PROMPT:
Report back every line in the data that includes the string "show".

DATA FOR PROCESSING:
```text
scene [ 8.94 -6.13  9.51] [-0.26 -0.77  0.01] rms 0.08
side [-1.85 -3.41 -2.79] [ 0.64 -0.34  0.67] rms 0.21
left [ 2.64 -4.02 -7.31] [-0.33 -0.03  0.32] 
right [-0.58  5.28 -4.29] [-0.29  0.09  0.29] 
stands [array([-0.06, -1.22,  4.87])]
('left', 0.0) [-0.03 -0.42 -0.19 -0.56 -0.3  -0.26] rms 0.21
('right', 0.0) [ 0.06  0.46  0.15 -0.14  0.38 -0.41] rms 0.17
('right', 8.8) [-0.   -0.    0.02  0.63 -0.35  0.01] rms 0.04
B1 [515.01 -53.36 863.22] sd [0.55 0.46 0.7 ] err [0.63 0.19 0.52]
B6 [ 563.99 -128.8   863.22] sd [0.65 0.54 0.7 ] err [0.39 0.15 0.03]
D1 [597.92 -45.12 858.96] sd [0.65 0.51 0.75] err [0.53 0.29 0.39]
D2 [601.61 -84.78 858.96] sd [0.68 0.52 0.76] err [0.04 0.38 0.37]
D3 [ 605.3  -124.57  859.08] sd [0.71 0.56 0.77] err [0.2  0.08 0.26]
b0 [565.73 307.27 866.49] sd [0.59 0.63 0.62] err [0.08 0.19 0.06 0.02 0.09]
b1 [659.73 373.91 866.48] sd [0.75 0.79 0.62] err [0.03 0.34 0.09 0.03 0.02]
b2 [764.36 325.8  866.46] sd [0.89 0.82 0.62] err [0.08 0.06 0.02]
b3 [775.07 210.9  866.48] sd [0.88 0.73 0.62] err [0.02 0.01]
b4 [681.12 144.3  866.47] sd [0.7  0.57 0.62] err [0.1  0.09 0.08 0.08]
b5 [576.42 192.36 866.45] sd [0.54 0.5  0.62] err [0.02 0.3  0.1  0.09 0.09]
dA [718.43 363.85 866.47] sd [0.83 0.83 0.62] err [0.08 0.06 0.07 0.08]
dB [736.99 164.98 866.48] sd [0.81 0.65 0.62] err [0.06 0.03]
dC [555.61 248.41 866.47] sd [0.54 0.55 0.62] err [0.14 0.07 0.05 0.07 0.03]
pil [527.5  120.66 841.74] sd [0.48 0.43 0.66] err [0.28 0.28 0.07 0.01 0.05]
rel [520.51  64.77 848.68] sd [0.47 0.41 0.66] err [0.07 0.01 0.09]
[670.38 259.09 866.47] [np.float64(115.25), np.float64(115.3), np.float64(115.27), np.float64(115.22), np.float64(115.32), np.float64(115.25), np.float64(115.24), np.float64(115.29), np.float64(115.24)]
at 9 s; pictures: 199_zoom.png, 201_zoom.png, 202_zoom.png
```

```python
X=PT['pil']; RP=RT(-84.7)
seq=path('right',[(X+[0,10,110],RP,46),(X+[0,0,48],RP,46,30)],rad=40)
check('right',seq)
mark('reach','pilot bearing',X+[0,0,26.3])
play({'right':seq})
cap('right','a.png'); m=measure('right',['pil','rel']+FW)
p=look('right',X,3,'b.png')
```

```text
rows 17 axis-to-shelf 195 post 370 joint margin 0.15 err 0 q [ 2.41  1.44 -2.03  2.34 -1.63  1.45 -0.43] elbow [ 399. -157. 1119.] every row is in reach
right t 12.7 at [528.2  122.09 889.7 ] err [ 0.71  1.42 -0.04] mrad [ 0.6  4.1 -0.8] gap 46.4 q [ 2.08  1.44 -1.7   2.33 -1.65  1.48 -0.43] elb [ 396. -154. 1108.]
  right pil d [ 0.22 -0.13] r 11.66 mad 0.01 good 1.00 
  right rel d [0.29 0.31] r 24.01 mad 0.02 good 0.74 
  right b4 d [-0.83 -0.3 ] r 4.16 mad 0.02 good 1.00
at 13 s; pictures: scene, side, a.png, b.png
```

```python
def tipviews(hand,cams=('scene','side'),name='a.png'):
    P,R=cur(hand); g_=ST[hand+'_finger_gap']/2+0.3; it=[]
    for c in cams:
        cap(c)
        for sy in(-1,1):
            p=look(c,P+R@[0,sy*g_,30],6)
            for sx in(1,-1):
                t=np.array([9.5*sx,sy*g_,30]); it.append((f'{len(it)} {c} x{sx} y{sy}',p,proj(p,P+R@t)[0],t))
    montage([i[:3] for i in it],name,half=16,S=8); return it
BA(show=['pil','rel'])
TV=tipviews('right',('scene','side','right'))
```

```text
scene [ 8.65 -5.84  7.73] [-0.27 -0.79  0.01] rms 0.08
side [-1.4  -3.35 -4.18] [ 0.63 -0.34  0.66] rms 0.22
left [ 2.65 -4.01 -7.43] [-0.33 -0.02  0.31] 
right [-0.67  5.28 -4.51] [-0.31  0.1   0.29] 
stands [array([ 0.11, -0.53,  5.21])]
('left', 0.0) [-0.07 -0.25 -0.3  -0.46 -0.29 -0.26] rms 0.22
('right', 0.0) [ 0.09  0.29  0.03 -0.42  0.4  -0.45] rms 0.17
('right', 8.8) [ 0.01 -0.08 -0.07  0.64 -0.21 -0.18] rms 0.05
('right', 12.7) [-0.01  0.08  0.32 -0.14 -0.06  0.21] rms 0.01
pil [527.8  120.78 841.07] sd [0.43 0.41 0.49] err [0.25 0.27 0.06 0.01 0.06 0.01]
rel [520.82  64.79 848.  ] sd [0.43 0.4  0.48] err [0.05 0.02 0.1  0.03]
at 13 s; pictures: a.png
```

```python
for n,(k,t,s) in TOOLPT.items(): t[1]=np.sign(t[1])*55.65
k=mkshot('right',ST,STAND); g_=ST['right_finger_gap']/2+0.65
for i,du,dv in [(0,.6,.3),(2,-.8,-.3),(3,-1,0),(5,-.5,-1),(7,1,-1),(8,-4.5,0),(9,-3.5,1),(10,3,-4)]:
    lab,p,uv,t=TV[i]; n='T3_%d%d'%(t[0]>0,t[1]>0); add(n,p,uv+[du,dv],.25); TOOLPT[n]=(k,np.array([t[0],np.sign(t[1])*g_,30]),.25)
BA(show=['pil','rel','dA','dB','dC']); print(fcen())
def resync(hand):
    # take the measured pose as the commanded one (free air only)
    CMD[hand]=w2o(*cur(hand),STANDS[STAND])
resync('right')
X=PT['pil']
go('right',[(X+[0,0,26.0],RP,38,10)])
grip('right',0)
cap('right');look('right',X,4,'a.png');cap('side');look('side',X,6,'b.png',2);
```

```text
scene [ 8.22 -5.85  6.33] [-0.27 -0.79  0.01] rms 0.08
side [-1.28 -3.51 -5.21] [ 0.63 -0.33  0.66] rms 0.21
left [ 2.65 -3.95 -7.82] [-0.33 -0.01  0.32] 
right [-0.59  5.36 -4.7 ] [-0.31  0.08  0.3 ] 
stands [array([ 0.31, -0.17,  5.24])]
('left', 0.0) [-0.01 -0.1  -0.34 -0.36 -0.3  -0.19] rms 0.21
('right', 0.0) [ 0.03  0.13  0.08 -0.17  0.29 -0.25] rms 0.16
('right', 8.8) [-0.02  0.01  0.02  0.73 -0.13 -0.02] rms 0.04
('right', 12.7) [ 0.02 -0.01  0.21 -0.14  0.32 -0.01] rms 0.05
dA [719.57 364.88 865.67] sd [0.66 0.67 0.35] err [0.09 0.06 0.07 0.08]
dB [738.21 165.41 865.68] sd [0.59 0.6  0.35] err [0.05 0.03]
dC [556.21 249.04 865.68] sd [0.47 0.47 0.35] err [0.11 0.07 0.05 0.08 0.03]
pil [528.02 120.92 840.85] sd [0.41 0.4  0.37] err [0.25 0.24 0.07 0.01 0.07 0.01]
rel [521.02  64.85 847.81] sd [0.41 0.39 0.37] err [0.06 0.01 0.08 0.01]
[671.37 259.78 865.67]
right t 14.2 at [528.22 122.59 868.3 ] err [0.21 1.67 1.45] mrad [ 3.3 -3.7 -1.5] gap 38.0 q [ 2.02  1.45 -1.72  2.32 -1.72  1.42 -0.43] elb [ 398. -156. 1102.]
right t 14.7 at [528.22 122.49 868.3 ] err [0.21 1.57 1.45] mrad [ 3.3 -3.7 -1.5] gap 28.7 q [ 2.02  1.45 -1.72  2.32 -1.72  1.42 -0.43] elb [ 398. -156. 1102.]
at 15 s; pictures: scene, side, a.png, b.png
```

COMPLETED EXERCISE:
BA(show=['pil','rel'])
BA(show=['pil','rel','dA','dB','dC']); print(fcen())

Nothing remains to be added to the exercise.